Health

Hospitals are at the center of the health data revolution

The evolving COVID-19 pandemic is forcing healthcare systems to seek new ways to meet the needs of affected patients with greater speed, flexibility and efficiency than ever before. While cutting-edge data analysis techniques are available that can provide healthcare professionals with the tools they need to quickly answer urgent medical questions, they depend on large-scale access to real data. Hospitals and health systems play an important role in providing the data pool needed to realize their full potential in this health data revolution.
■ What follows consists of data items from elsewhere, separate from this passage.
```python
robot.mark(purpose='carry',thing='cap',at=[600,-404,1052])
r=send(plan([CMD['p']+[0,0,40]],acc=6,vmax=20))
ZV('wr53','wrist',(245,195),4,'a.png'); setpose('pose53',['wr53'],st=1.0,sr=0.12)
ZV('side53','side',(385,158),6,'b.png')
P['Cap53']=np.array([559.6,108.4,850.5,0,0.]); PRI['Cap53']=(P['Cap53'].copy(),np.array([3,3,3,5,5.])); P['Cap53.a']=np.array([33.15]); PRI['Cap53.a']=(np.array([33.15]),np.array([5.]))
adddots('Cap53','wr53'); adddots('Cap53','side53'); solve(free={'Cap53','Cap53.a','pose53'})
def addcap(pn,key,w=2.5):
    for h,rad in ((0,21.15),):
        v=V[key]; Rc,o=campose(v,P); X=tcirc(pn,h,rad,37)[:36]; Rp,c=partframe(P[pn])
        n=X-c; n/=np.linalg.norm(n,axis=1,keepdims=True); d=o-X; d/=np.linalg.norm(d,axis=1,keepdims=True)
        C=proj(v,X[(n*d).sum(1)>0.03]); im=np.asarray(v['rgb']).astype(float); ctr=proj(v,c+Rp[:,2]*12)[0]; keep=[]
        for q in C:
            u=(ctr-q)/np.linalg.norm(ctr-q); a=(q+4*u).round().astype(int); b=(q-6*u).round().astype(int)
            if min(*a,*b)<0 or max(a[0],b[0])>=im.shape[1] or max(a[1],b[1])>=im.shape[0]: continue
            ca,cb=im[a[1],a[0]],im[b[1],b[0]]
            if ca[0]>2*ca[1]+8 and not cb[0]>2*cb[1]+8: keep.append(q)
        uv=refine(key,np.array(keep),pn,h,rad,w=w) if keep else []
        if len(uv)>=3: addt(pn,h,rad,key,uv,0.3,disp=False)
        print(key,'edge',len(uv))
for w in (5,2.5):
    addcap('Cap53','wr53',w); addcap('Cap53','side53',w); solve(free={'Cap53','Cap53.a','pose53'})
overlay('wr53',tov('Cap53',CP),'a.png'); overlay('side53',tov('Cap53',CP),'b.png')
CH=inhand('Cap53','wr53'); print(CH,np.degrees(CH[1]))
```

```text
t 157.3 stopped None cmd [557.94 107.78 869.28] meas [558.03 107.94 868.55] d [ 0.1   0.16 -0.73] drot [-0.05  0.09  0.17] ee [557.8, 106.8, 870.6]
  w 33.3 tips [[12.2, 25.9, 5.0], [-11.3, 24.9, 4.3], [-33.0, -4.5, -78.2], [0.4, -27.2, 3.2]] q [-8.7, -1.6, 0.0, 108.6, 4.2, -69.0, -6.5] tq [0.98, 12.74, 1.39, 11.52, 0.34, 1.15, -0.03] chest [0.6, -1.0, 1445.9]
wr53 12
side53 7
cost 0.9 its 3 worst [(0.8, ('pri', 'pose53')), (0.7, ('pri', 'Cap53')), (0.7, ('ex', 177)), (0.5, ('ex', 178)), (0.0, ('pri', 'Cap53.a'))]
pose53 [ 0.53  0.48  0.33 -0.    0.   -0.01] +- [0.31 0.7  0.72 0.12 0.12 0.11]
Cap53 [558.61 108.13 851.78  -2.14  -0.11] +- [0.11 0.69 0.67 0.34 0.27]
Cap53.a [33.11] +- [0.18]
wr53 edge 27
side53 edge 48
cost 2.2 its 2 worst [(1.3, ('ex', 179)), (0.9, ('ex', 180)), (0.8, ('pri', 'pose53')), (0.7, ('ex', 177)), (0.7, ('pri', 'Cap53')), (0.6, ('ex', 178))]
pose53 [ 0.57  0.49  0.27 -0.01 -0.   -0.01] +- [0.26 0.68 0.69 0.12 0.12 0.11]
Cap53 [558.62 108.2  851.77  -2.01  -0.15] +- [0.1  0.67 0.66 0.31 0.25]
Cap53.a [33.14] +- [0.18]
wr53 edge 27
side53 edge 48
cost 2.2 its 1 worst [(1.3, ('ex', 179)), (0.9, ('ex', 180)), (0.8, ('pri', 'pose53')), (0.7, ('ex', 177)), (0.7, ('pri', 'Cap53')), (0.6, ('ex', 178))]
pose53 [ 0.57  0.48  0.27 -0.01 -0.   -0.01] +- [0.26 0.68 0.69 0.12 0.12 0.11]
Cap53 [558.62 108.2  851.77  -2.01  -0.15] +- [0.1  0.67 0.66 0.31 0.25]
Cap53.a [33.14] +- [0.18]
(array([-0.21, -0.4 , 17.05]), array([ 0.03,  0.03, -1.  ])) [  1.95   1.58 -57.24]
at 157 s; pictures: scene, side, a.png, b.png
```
Thanks to advances in machine learning, we can now analyze millions of medical cases in minutes. Five years ago, such speed was unthinkable. Hospital systems across the country, including MedStar Health where I work, are beginning to responsibly share large repositories of anonymized patient data, fueling this faster, more representative array of medical research. We are committed to using aggregated, anonymized patient data in the public interest to provide quick and accurate answers to our most pressing medical questions.

Currently, 20 health systems across the country are pooling their resources to apply information gained from interactions with doctors, laboratories and medical equipment. But we need to engage more hospitals to further uncover the promise of more accurate data to improve patient care and find faster treatments. The benefits of combining large, generalizable datasets are endless. Here are three to keep in mind.

First, we now have the ability to find trends and connect information from seemingly disparate cases using advanced analytics, artificial intelligence (AI), and machine learning. Connecting these critical points provides greater diagnostic accuracy or new insights into how a treatment or clinical practice works in the real world. For example, recent research have shown that artificially assessed ultrasound images of the heart can predict mortality in COVID-19 patients, even when the same image, as interpreted by a human medical expert, cannot.

Second, scalable data platforms offer clinicians and researchers a speed advantage. If we have enough aggregated data at hand, we can reduce the time it takes to address emerging and urgent health issues as they arise. Consider halting deployment of the COVID-19 vaccine earlier this year due to concerns about rare side effects. With the right dataset across multiple health systems, we could analyze the anonymized medical records of all those vaccinated in less than a day and identify possible causes quickly and efficiently.

Finally, large datasets allow us to incorporate anonymized patient data from different communities, geographic regions, and races. Clinical trials are notorious for not having enough participants from under-represented communities. Medical research from real-world datasets is far more likely to effectively represent our communities on a wide national scale than ever before. Research based on data from different communities can accelerate our understanding of how social determinants can affect health.

Researchers like me are genuinely excited about advances in health data science and the role that academic health systems can play in improving the health of everyone. Machine learning has shifted the focus of our research away from “how do we get the data we need?” to “what questions can we ask about this data today?” That’s why MedStar recently joined along with other healthcare systems as part of Truveta, the company helping to bring this medical data revolution to life. Participating health systems ensure proper and ethical use of data.

Data in healthcare is too fragmented, incomplete, or scattered across disparate systems due to limitations in how electronic health records are shared and work together. As healthcare professionals, we understand that the public is concerned about how their personal medical data is processed. However, healthcare systems have a long history and a good track record of being responsible custodians of this data, backed up by laws that carry severe penalties if violated. We are uniquely placed to ensure that patient data is protected and used for legitimate academic purposes only.

Together, we can apply this approach to implementing data science to not only optimize our approach to meet the current needs of our patients, but also change the future of medicine. Healthcare executives should start conversations with their chief technologists and data scientists and explore the possibilities of how their systems can partner with other organizations to uncover the promise of this evolving health data revolution.